Concealed to Revealed: Confronting Racist Imagery in Museum Collections
On November 12th, 2024, the Art & Museum Studies Program in partnership with Tudor Place hosted Concealed to Revealed: Confronting Racist Imagery in Museum Collection. This panel discussion was held in Lauinger Library and preceded by a viewing of objects with racist imagery from the collections of Georgetown University, Tudor Place, and the private collection of LaNitra M. Berger.
The panelists discussed how scholars and museum professionals approach these objects and how examining this imagery can address historical injustices and foster dialogues about race, representation, and prejudice, both past and present.

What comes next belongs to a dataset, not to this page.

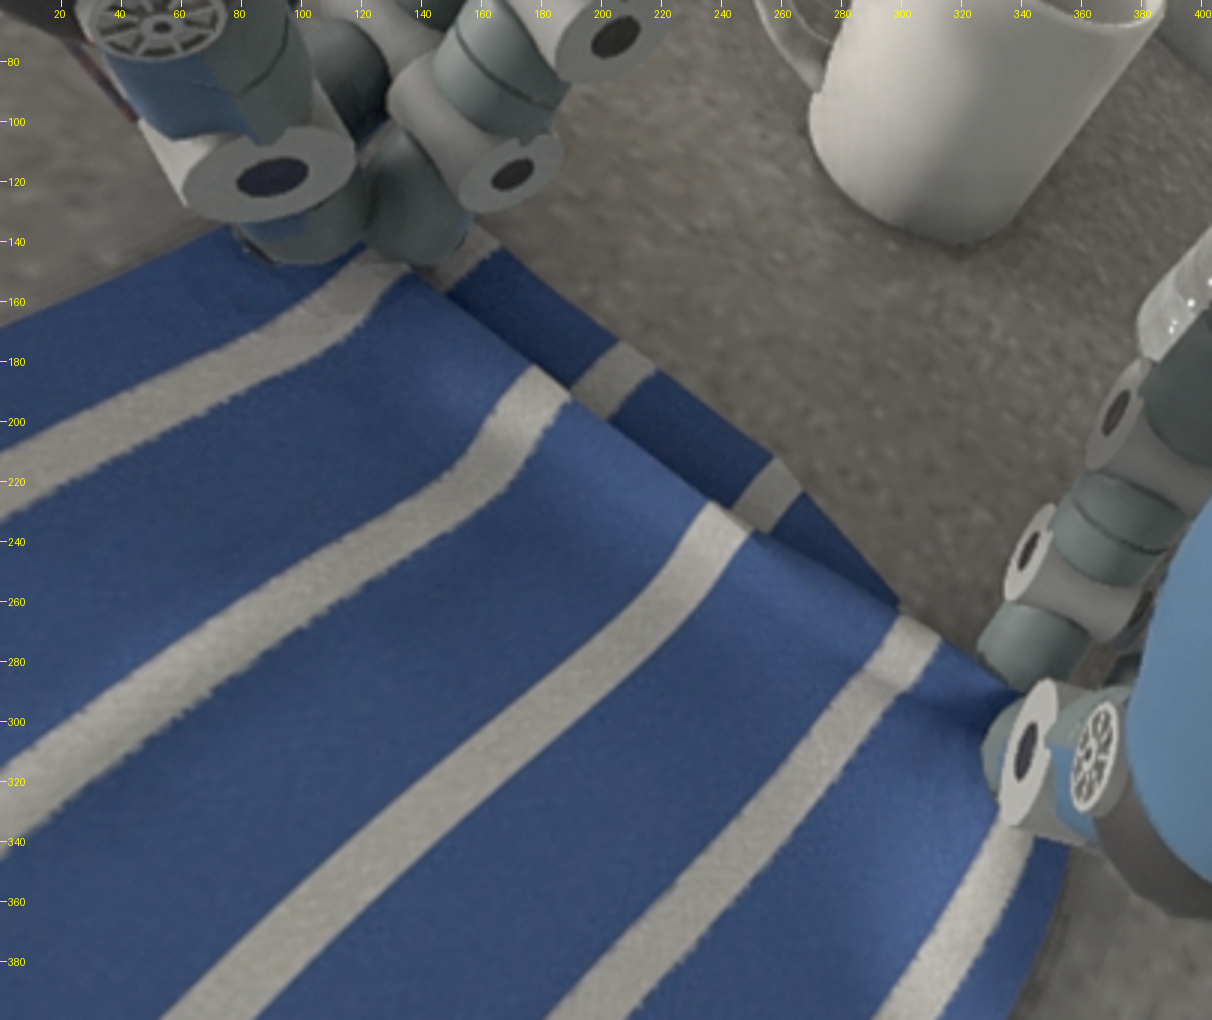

You can view a recording of the program on the YouTube page for Tudor Place below.
Moderator:
Melanie A. Adams, Roger Ferguson, and Annette Nazareth, Director of the Smithsonian’s Anacostia Community Museum. She has more than 25 years of community engagement experience in museums and higher education.
Panelists:
LaNitra M. Berger, Associate Professor of History & Art History, and Director of African and African American Studies at George Mason University. As an art historian, her research focuses on the intersections of art and social activism in the Black and Jewish diasporas.
Ianna Recco, Curator and Art Historian specializing in art history of the transatlantic slave trade and settler colonialism of the 18th century.
Shana Klein, Associate Professor of Art History at Kent State University. She is the author of The Fruits of Empire: Art, Food, and the Politics of Race in the Age of American Expansion.